Why --memory=512m in Docker works: Docker creates a cgroup for the container and sets the memory limit. The kernel enforces it; if the container exceeds the limit, the OOM killer kills a process inside the container.

Production Example

Understanding cgroups is essential when running Go services in Kubernetes. The container’s resource limits are cgroup limits on the underlying process:

// In a containerized environment, GOMAXPROCS defaults to the number of host CPUs
// This is wrong if your container has a CPU limit of 1.0
// A service with GOMAXPROCS=32 but 1 CPU core will thrash the scheduler

// Fix: use automaxprocs library which reads cgroup CPU quota
import _ "go.uber.org/automaxprocs"

// Or set manually at startup:
func init() {
    cpuQuota := readCgroupCPUQuota()
    if cpuQuota > 0 {
        runtime.GOMAXPROCS(int(math.Ceil(cpuQuota)))
    }
}

func readCgroupCPUQuota() float64 {
    // cgroups v2: /sys/fs/cgroup/cpu.max
    data, err := os.ReadFile("/sys/fs/cgroup/cpu.max")
    if err != nil {
        return 0
    }
    // Format: "quota period" or "max period"
    parts := strings.Fields(strings.TrimSpace(string(data)))
    if len(parts) != 2 || parts[0] == "max" {
        return 0
    }
    quota, _ := strconv.ParseFloat(parts[0], 64)
    period, _ := strconv.ParseFloat(parts[1], 64)
    return quota / period
}

Also critical for memory: GOMEMLIMIT should be set close to (but below) the container’s memory limit to avoid OOM kills:

// Set 90% of container memory limit as GOMEMLIMIT
func setGoMemLimit() {
    limit := readCgroupMemoryLimit()
    if limit > 0 {
        soft := int64(float64(limit) * 0.9)
        debug.SetMemoryLimit(soft)
    }
}

The Tradeoffs

Containers are not VMs: they share the host kernel. A kernel vulnerability can affect all containers. A container running as root with --privileged has extensive host access.

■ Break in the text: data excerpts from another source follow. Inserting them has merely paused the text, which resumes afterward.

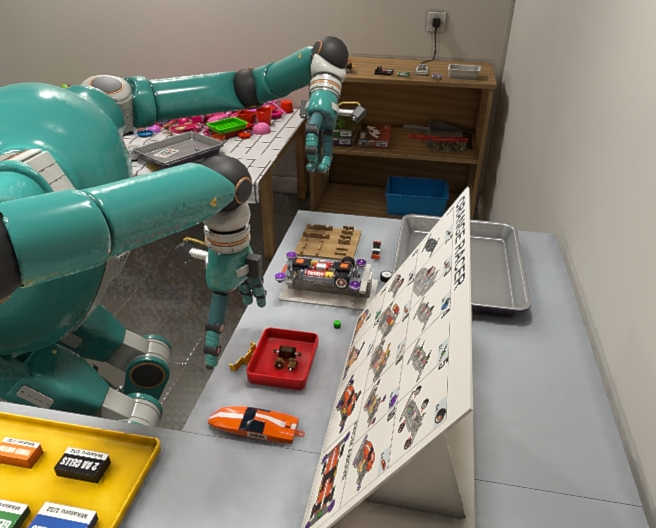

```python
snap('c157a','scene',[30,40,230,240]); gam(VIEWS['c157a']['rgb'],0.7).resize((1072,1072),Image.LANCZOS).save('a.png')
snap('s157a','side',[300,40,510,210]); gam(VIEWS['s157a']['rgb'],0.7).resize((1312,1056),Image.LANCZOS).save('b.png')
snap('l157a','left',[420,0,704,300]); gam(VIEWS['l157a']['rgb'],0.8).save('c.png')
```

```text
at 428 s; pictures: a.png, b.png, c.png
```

Defense in depth requires: minimal container capabilities (--cap-drop=ALL), non-root users inside containers, read-only root filesystems where possible, and network policies.

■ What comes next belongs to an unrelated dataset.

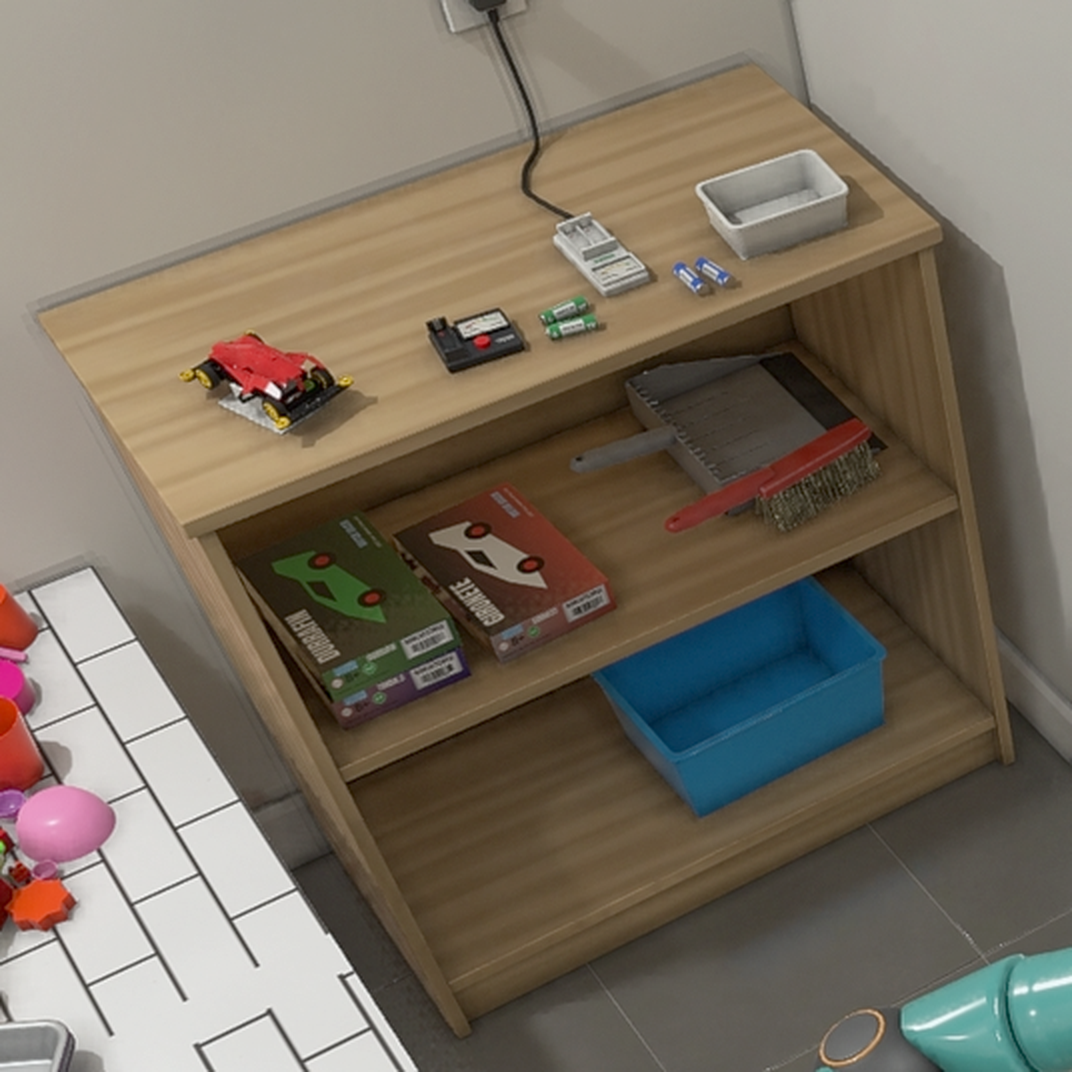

PID 1 in containers: Linux’s PID 1 has special responsibilities — it reaps zombie processes (adopted orphans) and handles signal forwarding. Most processes are not designed to be PID 1. This is why Docker’s CMD uses exec form (["./myapp"] not "./myapp") to make your process PID 1 directly, and why tools like tini are used as init processes.

cgroup v1 vs v2: cgroup v2 (unified hierarchy) is now the default on modern Linux. The paths change: /sys/fs/cgroup/<subsystem>/ (v1) vs /sys/fs/cgroup/ (v2). Libraries like automaxprocs handle both, but if you’re reading cgroup limits manually, check which version your host kernel uses.

Key Takeaway

Containers are Linux processes running with isolated namespaces and constrained by cgroups. Namespaces provide the illusion of isolation (private PID space, network, filesystem). Cgroups enforce resource limits (CPU, memory, I/O). Docker and Kubernetes are orchestration layers on top of these two kernel primitives. For Go services in containers, use automaxprocs to set GOMAXPROCS correctly, set GOMEMLIMIT to prevent OOM kills, and run as non-root where possible.